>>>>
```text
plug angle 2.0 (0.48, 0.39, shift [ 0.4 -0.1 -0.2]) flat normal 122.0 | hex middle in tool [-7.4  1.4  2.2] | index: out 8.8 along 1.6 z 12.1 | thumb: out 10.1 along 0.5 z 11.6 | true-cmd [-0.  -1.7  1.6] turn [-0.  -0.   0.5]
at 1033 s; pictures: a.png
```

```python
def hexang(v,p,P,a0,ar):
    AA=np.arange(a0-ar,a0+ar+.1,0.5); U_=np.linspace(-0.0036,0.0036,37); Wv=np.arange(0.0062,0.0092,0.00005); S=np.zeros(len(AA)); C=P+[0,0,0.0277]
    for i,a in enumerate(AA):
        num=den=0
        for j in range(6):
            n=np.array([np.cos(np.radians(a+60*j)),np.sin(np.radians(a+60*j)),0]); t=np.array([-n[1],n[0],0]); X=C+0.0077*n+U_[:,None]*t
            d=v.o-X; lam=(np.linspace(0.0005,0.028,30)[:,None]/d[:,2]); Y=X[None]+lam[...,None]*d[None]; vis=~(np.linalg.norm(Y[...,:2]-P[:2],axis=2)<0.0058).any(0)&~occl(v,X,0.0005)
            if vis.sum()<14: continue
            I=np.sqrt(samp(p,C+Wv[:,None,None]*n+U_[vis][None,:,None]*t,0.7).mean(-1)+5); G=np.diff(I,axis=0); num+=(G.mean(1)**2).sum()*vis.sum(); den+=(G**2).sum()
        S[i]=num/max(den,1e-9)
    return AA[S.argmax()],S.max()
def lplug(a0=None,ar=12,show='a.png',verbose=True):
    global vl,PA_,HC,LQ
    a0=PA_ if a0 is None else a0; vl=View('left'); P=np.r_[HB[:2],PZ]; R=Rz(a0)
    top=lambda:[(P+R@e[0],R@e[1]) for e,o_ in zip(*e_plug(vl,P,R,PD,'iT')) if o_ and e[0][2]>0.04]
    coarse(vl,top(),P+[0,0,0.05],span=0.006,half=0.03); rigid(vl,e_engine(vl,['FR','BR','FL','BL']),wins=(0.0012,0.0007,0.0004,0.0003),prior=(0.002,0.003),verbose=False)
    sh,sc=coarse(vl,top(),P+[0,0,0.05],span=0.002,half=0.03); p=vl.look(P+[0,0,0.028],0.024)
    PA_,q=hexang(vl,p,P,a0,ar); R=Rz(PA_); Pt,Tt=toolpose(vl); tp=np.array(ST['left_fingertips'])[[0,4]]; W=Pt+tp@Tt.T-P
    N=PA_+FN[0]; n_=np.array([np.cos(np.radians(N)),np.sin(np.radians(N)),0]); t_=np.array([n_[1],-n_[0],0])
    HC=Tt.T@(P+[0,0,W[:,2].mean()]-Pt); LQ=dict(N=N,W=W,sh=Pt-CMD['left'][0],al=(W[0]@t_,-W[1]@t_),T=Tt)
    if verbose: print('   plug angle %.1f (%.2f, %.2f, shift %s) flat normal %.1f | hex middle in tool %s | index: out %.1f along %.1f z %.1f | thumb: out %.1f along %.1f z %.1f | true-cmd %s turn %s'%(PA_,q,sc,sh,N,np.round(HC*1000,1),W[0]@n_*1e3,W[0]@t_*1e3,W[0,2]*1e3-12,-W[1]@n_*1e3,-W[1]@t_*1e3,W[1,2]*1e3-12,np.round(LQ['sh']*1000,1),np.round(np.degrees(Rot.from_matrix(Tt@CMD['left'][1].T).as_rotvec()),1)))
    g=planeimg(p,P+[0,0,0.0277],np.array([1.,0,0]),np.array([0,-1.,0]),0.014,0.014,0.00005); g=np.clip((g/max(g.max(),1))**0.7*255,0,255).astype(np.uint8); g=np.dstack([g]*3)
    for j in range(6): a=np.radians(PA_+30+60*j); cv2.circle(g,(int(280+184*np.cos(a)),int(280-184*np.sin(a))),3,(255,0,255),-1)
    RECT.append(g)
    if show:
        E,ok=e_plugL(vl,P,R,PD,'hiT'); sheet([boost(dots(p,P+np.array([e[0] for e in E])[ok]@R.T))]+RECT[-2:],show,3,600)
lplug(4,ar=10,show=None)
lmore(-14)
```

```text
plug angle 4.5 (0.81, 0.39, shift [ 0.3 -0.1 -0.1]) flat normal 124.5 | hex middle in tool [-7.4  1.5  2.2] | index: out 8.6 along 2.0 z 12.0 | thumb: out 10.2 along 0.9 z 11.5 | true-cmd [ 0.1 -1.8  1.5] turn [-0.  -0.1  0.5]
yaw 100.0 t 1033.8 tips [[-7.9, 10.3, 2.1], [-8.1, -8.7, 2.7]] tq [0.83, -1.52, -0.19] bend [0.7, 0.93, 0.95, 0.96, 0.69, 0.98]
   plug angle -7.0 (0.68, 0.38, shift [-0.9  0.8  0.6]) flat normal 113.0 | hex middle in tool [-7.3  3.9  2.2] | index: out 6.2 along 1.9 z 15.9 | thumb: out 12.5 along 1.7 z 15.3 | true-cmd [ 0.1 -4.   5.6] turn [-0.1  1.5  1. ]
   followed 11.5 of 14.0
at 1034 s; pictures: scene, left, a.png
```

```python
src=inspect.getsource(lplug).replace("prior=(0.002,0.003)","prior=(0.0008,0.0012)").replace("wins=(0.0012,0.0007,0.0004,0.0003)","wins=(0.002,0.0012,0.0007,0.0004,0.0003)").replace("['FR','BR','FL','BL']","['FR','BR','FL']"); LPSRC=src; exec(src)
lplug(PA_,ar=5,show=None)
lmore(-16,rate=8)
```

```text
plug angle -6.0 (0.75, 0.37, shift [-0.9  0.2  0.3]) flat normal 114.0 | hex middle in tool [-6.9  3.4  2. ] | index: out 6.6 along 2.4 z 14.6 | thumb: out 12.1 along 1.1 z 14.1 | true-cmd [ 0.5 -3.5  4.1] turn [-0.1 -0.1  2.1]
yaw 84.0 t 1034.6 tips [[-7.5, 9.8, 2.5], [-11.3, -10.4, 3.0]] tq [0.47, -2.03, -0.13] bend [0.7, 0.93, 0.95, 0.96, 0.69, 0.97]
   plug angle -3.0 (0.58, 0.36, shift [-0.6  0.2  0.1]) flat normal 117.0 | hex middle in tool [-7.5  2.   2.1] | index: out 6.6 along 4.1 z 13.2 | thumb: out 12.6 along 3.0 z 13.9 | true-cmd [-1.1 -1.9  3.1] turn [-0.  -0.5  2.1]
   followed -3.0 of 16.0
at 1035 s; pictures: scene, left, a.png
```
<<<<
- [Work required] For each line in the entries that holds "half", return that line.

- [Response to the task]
    coarse(vl,top(),P+[0,0,0.05],span=0.006,half=0.03); rigid(vl,e_engine(vl,['FR','BR','FL','BL']),wins=(0.0012,0.0007,0.0004,0.0003),prior=(0.002,0.003),verbose=False)
    sh,sc=coarse(vl,top(),P+[0,0,0.05],span=0.002,half=0.03); p=vl.look(P+[0,0,0.028],0.024)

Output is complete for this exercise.